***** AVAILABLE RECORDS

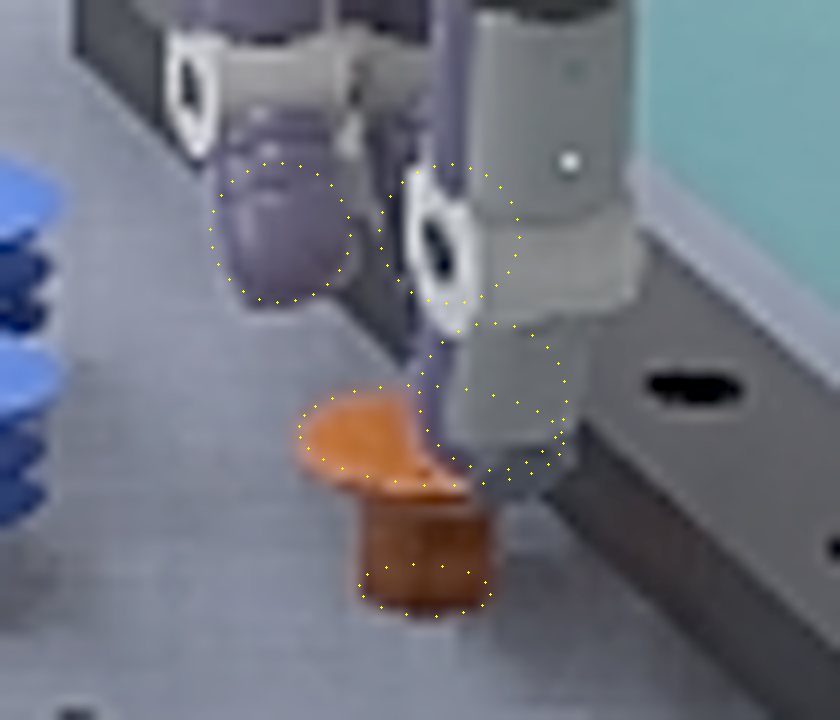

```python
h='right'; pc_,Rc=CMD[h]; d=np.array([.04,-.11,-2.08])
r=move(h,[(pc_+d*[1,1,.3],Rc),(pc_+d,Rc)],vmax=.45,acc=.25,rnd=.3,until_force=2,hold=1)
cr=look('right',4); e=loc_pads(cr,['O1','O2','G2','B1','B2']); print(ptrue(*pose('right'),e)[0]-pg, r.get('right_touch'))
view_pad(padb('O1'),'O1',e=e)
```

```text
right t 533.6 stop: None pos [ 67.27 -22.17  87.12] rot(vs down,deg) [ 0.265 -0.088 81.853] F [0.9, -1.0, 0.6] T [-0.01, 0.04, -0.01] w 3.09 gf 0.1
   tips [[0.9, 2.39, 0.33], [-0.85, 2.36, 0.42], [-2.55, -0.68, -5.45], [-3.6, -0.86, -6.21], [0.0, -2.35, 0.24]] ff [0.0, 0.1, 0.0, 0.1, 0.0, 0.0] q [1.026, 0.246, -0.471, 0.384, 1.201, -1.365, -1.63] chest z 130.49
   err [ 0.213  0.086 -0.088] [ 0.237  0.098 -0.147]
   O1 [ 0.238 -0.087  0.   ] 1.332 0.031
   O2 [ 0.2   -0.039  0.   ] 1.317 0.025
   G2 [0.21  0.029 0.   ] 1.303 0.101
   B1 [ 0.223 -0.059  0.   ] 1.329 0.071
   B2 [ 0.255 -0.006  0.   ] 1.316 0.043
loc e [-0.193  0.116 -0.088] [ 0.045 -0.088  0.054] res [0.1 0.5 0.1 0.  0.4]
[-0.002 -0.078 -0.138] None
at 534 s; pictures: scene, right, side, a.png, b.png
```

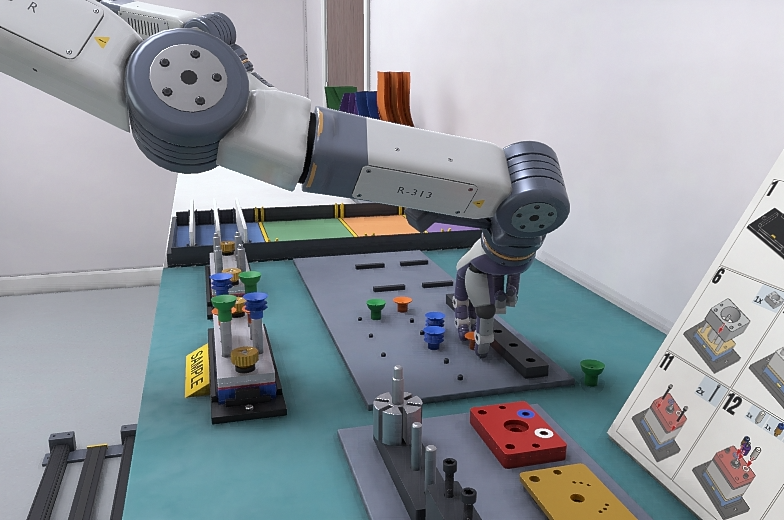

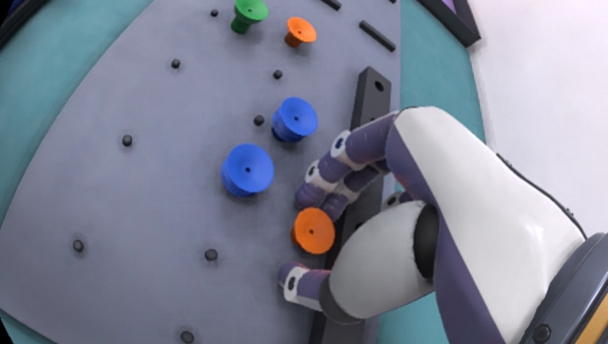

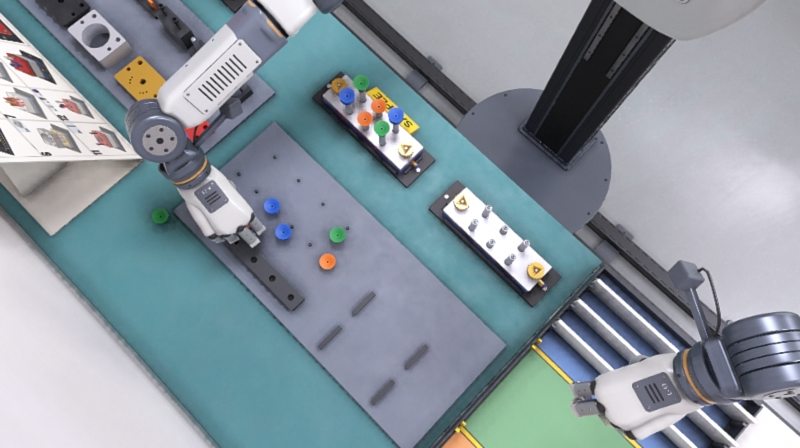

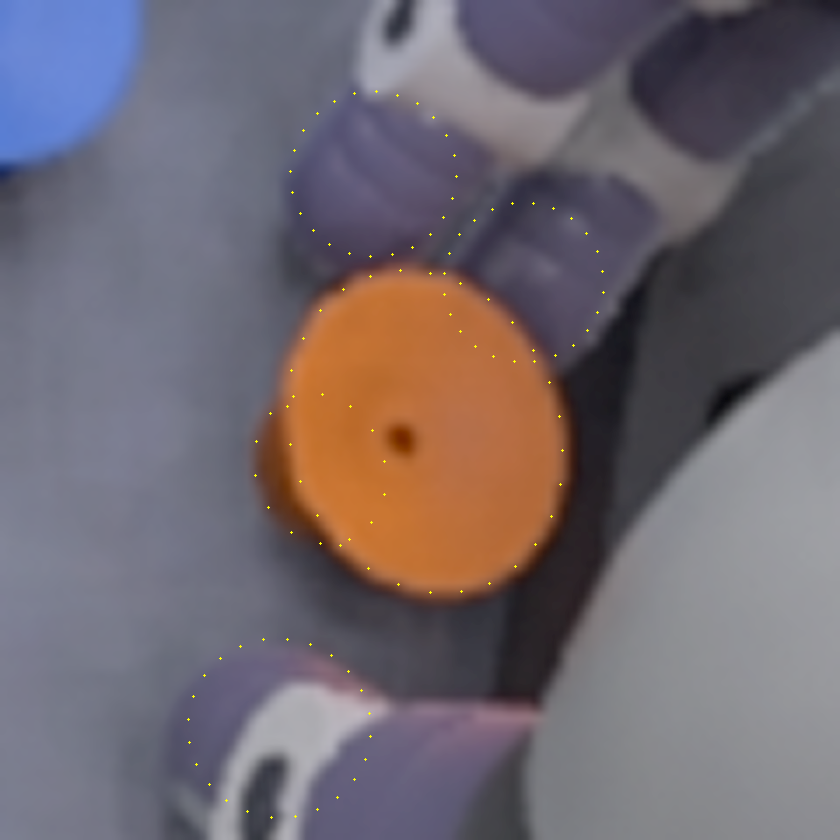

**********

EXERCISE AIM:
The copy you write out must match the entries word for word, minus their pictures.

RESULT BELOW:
```python
h='right'; pc_,Rc=CMD[h]; d=np.array([.04,-.11,-2.08])
r=move(h,[(pc_+d*[1,1,.3],Rc),(pc_+d,Rc)],vmax=.45,acc=.25,rnd=.3,until_force=2,hold=1)
cr=look('right',4); e=loc_pads(cr,['O1','O2','G2','B1','B2']); print(ptrue(*pose('right'),e)[0]-pg, r.get('right_touch'))
view_pad(padb('O1'),'O1',e=e)
```

```text
right t 533.6 stop: None pos [ 67.27 -22.17  87.12] rot(vs down,deg) [ 0.265 -0.088 81.853] F [0.9, -1.0, 0.6] T [-0.01, 0.04, -0.01] w 3.09 gf 0.1
   tips [[0.9, 2.39, 0.33], [-0.85, 2.36, 0.42], [-2.55, -0.68, -5.45], [-3.6, -0.86, -6.21], [0.0, -2.35, 0.24]] ff [0.0, 0.1, 0.0, 0.1, 0.0, 0.0] q [1.026, 0.246, -0.471, 0.384, 1.201, -1.365, -1.63] chest z 130.49
   err [ 0.213  0.086 -0.088] [ 0.237  0.098 -0.147]
   O1 [ 0.238 -0.087  0.   ] 1.332 0.031
   O2 [ 0.2   -0.039  0.   ] 1.317 0.025
   G2 [0.21  0.029 0.   ] 1.303 0.101
   B1 [ 0.223 -0.059  0.   ] 1.329 0.071
   B2 [ 0.255 -0.006  0.   ] 1.316 0.043
loc e [-0.193  0.116 -0.088] [ 0.045 -0.088  0.054] res [0.1 0.5 0.1 0.  0.4]
[-0.002 -0.078 -0.138] None
at 534 s; pictures: scene, right, side, a.png, b.png
```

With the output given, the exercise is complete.